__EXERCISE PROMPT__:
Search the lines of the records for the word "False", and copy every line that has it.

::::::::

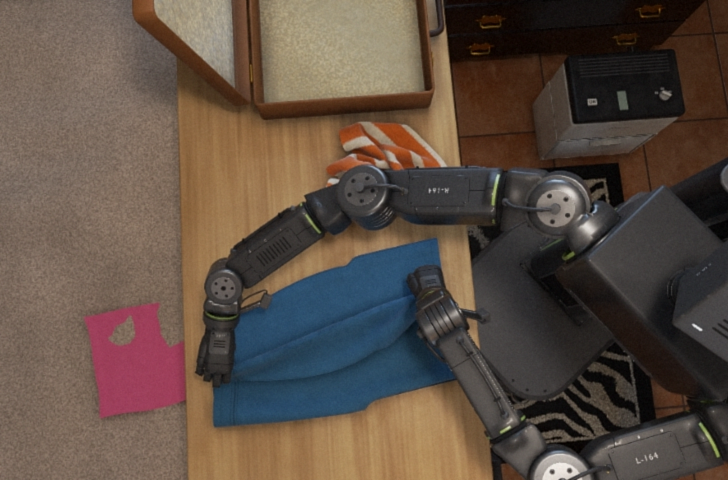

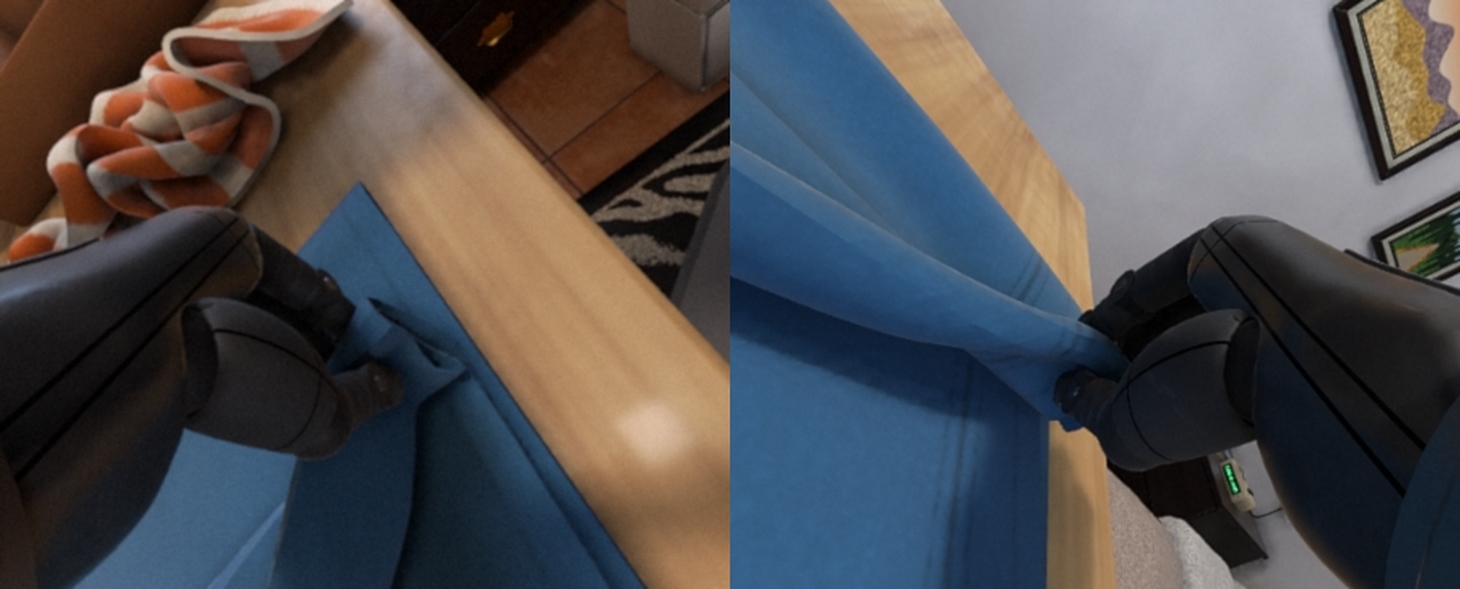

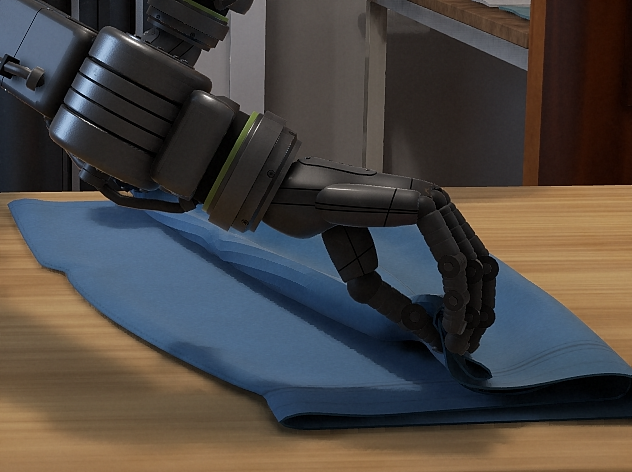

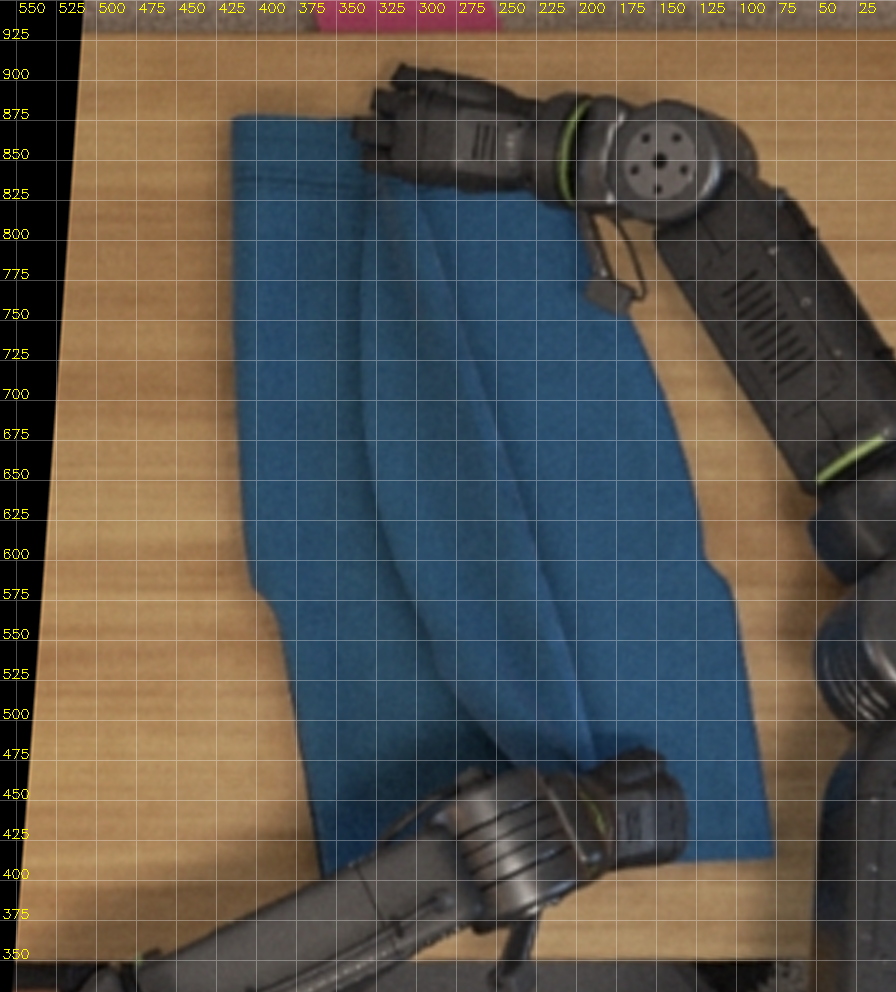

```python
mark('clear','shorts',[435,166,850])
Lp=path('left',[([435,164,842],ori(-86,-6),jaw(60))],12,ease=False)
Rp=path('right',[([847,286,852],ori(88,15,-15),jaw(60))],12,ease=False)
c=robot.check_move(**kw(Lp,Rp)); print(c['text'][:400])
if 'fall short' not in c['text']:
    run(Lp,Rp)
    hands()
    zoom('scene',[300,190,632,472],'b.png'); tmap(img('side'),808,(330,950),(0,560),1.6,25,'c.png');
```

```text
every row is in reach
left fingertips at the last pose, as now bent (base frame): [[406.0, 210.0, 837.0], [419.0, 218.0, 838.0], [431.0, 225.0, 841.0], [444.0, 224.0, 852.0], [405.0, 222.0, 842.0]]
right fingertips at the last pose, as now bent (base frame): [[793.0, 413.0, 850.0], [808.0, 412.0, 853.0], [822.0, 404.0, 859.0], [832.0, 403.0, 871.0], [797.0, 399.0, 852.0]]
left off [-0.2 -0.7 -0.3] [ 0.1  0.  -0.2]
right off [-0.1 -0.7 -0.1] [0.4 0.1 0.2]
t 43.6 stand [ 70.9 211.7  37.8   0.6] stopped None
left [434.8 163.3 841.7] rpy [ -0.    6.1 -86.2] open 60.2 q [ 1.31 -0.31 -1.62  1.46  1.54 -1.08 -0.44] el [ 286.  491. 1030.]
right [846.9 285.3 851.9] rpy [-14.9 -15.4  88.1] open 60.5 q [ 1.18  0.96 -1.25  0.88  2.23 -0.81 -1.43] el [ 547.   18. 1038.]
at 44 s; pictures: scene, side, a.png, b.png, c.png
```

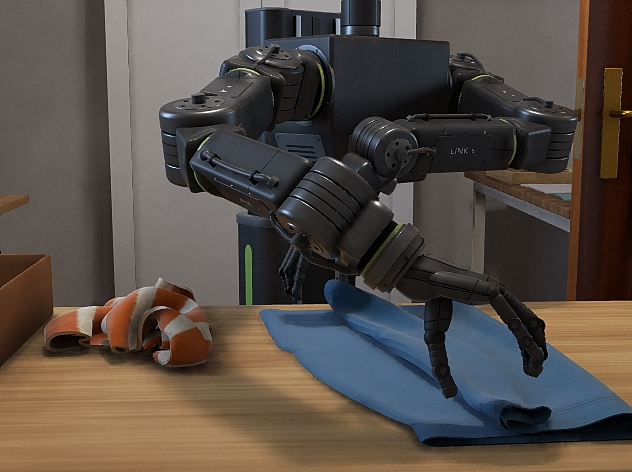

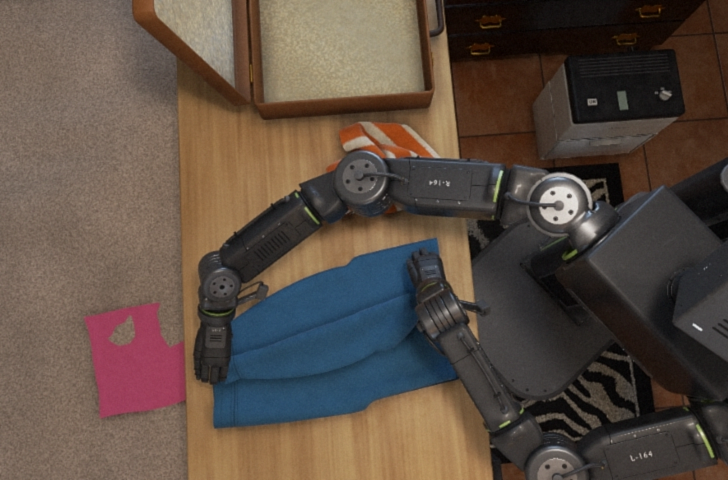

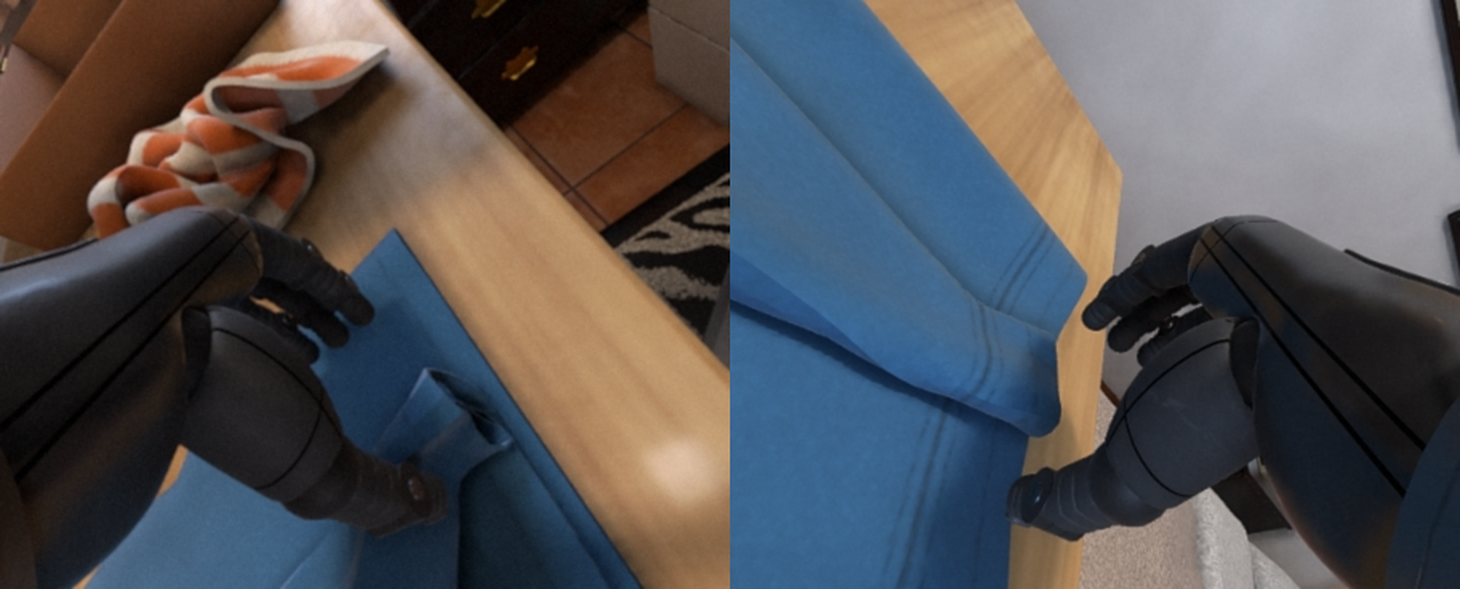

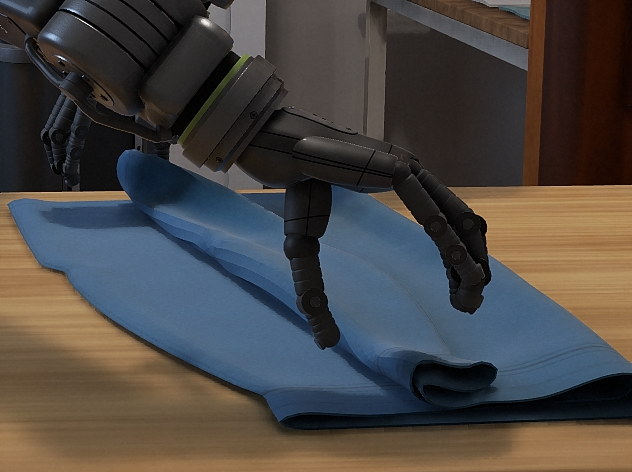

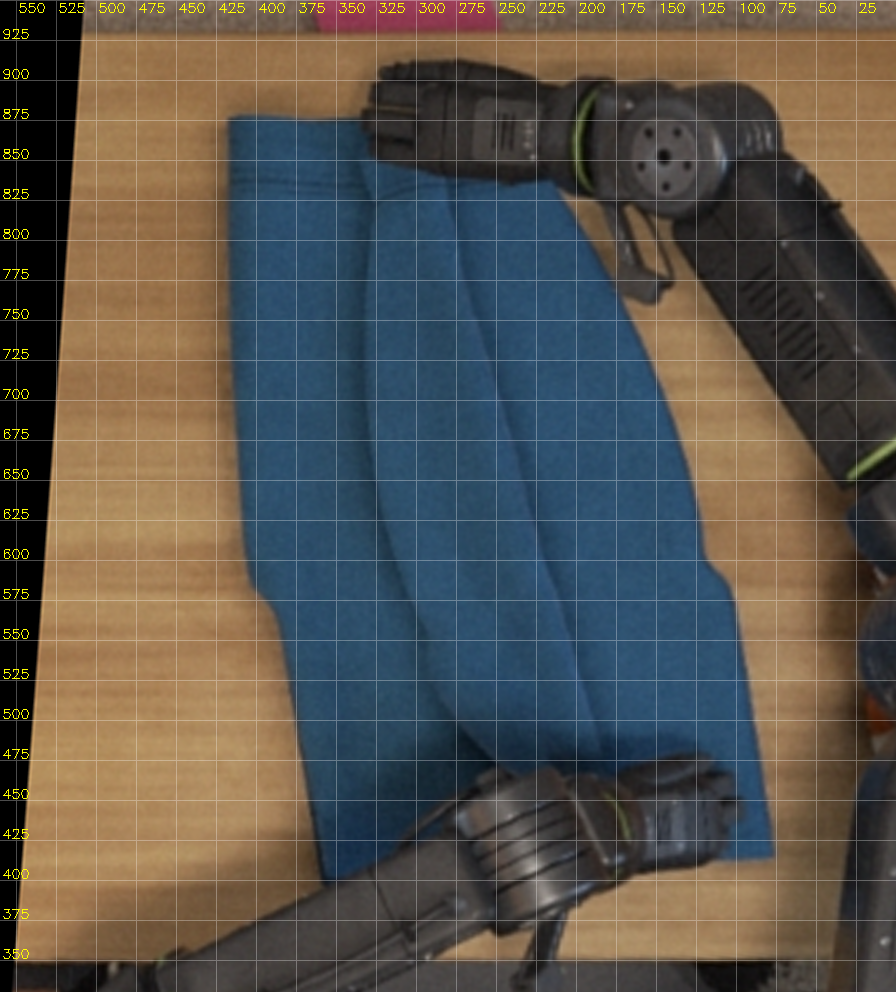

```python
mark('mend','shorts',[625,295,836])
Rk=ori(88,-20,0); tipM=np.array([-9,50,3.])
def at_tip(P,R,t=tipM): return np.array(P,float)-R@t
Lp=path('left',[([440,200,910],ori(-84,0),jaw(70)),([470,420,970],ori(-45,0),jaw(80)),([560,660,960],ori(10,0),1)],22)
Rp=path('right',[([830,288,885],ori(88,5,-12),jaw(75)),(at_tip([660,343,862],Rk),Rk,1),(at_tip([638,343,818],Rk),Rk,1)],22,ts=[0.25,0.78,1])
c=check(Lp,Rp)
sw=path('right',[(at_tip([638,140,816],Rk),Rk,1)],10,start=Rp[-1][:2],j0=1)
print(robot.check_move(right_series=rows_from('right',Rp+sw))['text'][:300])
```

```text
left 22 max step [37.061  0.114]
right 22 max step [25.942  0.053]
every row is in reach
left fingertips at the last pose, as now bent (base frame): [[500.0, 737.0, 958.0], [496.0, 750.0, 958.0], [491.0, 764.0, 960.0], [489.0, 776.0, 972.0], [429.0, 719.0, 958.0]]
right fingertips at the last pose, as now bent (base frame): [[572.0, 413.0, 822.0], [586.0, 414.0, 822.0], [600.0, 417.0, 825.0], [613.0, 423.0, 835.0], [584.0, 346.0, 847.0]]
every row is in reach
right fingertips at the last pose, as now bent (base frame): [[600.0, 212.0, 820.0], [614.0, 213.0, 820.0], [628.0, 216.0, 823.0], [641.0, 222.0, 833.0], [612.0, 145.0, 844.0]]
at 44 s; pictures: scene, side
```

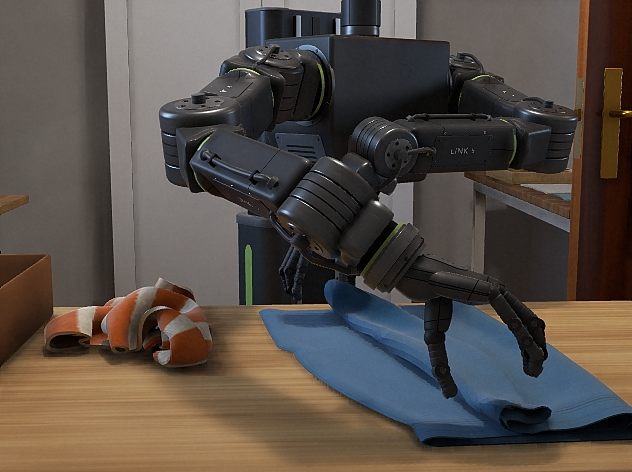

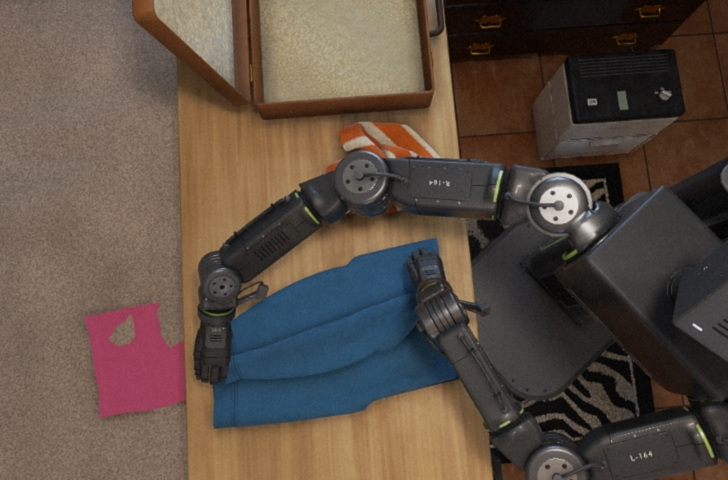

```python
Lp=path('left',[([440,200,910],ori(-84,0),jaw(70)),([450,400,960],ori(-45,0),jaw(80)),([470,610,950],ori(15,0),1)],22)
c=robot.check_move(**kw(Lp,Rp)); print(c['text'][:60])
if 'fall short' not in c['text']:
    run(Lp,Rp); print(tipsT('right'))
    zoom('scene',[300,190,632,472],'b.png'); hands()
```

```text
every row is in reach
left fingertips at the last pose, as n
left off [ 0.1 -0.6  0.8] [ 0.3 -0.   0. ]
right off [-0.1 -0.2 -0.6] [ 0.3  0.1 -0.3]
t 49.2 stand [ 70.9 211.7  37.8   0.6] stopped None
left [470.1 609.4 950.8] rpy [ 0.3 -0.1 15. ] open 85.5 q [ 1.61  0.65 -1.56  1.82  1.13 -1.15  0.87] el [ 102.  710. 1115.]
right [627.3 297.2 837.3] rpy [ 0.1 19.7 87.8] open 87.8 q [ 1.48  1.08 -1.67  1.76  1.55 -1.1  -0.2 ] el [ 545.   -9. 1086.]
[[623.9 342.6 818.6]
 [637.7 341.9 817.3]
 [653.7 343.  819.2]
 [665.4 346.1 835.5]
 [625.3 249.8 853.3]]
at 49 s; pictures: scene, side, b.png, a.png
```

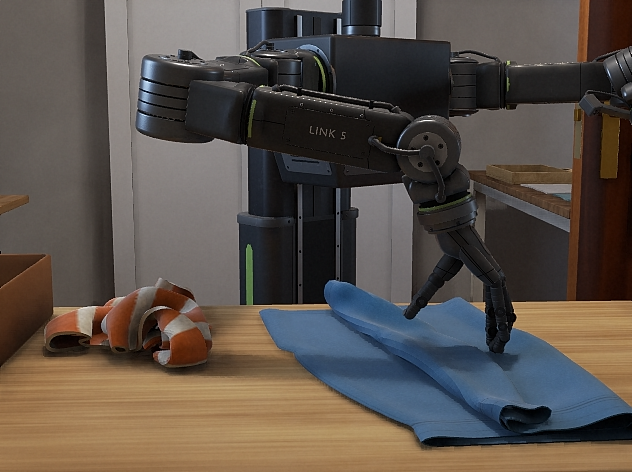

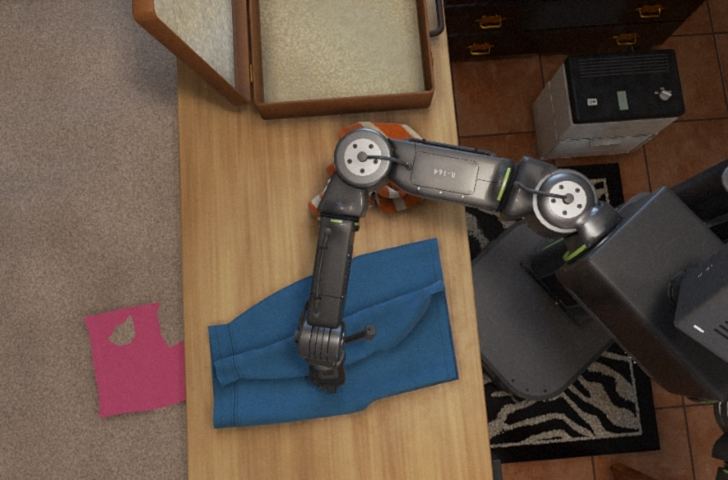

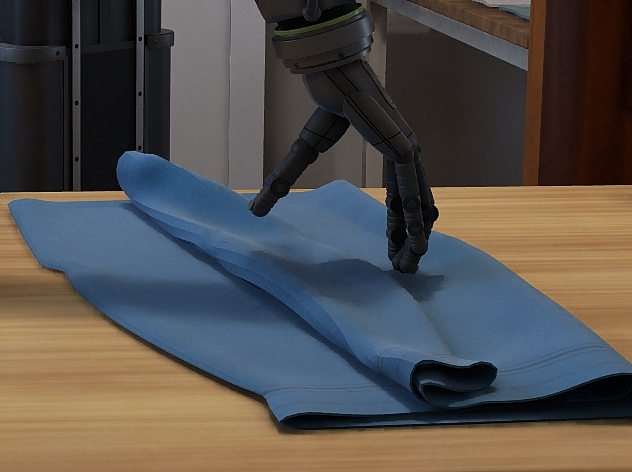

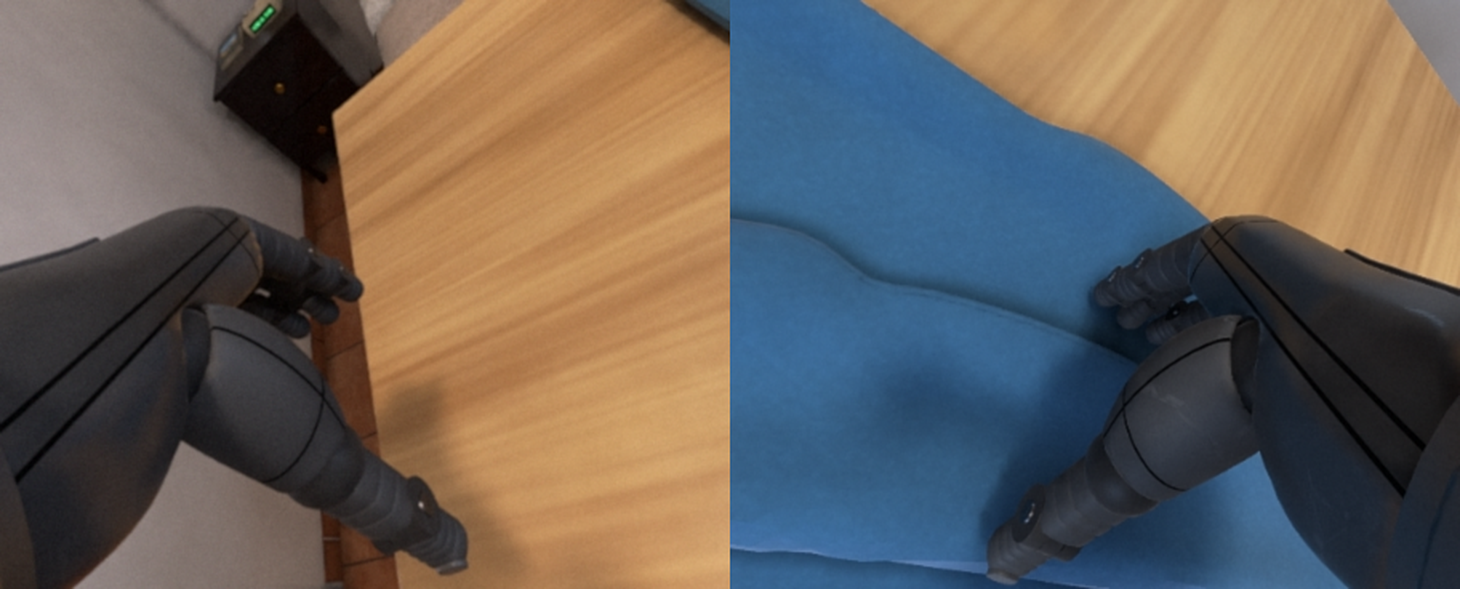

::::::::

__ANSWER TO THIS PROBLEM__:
Lp=path('left',[([435,164,842],ori(-86,-6),jaw(60))],12,ease=False)
Rp=path('right',[([847,286,852],ori(88,15,-15),jaw(60))],12,ease=False)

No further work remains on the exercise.